No wonder I have headaches, my emotions are all over the place. Over the past two days, I have gone from heartbreak to elation and back to heart break again.
Today, I took Caroline on a tour of VCU with our Girl Scout Service Unit. I was so thrilled to see her excitement and to picture the future ahead of her. She is absolutely in love. VCU has everything she wants. I loved it there and it is even better now.Then I got home...
I rushed to the computer to finish my report cards and Caroline came downstairs to whisper the news about Boston in my ear. My first instinct was to mentally rage against the world, to scream in my head: "The world sucks! I hate people! I hate fate! I hate cancer" (can you guess what has been the most pressing thought on my brain?). And then a wise friend posted this from Patton Oswalt:
"Boston. Fucking horrible.
I remember, when 9/11 went down, my reaction was, "Well, I've had it with humanity."
But I was wrong. I don't know what's going to be revealed to be
behind all of this mayhem. One human insect or a poisonous mass of
But here's what I DO know. If it's one
person or a HUNDRED people, that number is not even a fraction of a
fraction of a fraction of a percent of the population on this planet.
You watch the videos of the carnage and there are people running TOWARDS
the destruction to help out. (Thanks FAKE Gallery founder and owner
Paul Kozlowski for pointing this out to me). This is a giant planet and
we're lucky to live on it but there are prices and penalties incurred
for the daily miracle of existence. One of them is, every once in
awhile, the wiring of a tiny sliver of the species gets snarled and
they're pointed towards darkness.
But the vast majority
stands against that darkness and, like white blood cells attacking a
virus, they dilute and weaken and eventually wash away the evil doers
and, more importantly, the damage they wreak. This is beyond religion
or creed or nation. We would not be here if humanity were inherently
evil. We'd have eaten ourselves alive long ago.

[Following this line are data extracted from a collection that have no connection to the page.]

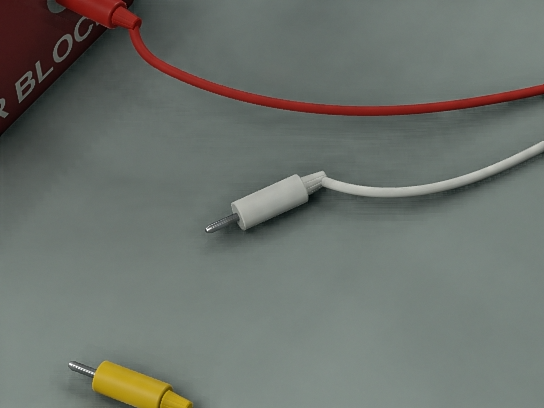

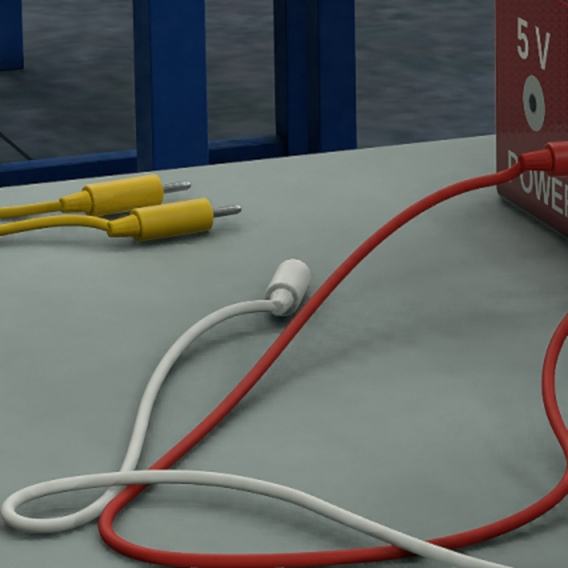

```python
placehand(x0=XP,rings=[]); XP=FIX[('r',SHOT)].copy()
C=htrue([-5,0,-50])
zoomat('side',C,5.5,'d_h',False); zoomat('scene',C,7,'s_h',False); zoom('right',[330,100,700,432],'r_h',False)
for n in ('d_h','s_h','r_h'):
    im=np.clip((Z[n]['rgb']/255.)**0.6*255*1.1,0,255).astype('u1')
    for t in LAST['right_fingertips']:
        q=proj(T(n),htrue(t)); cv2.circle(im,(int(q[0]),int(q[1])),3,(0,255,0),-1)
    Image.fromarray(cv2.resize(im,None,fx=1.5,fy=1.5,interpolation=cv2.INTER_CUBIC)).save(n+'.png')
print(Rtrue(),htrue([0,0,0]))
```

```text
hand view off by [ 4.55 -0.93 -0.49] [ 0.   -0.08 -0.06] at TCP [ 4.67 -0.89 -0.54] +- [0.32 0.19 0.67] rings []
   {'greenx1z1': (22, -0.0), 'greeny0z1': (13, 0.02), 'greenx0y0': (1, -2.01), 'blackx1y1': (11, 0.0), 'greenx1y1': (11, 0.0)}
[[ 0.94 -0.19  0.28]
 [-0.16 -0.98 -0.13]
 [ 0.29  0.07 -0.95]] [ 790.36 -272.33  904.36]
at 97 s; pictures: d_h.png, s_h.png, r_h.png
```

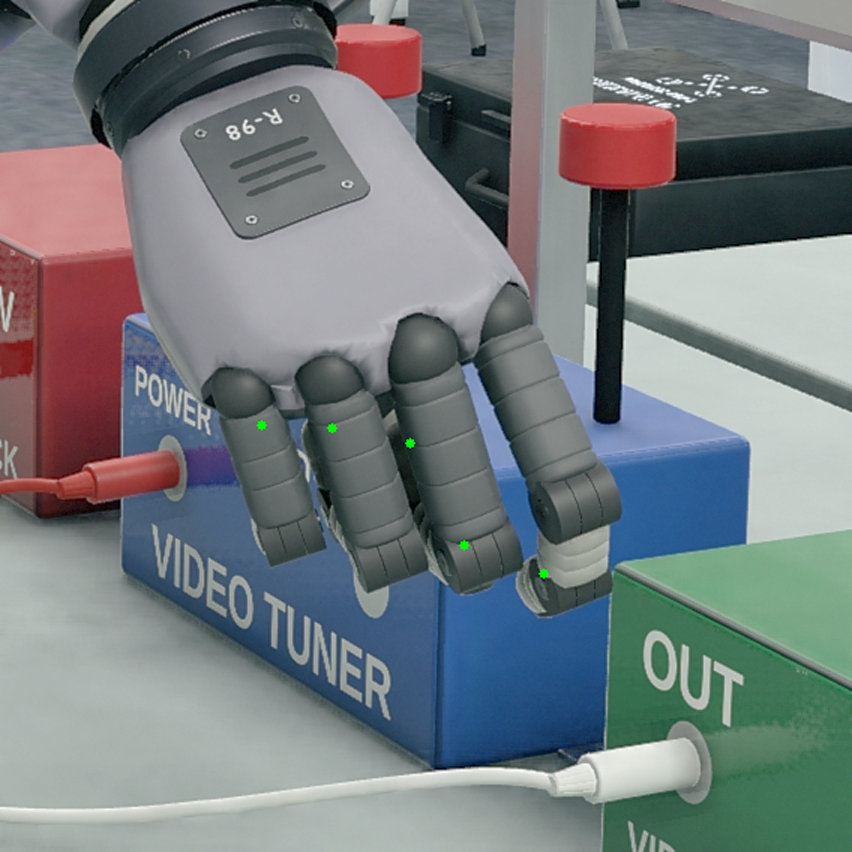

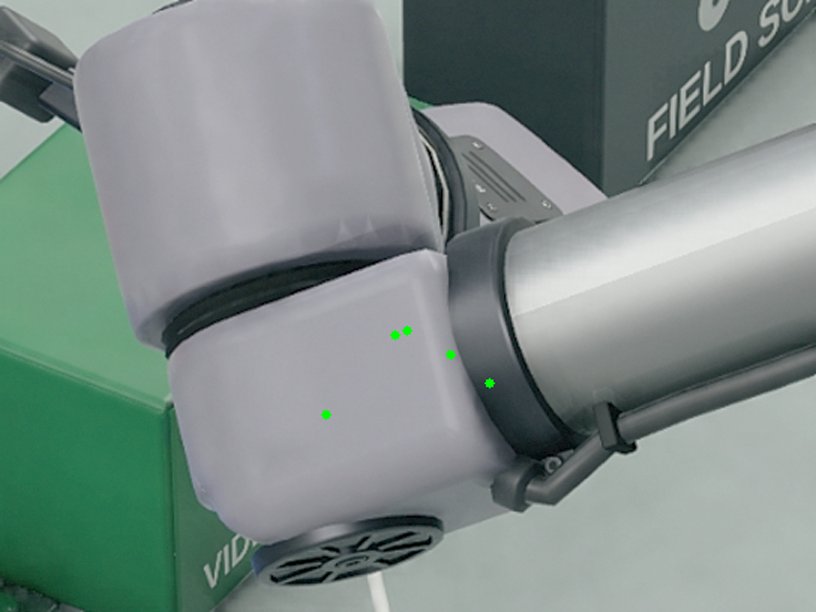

And another wise friend re-posted this (she had posted it after Connecticut in December):
“When I was a boy and I would see scary things in the news, my mother
would say to me, ‘Look for the helpers. You will always find people who
are helping.’ To this day, especially in times of ‘disaster,’ I
remember my mother’s words, and I am always comforted by realizing that
there are still so many helpers - so many caring people in this world.” —
So there you have it, I need to stop raging against the world and fate and everything that I can't control. I need to have faith in humanity, faith in the future. There is no better way to restore your faith, than to spend it with your child. I watched Caroline today and saw all that she will become. She is so ready for the world. I have raised this amazing and compassionate young woman. She will do great things with her life. She will be one of the "helpers." What more could I ask for?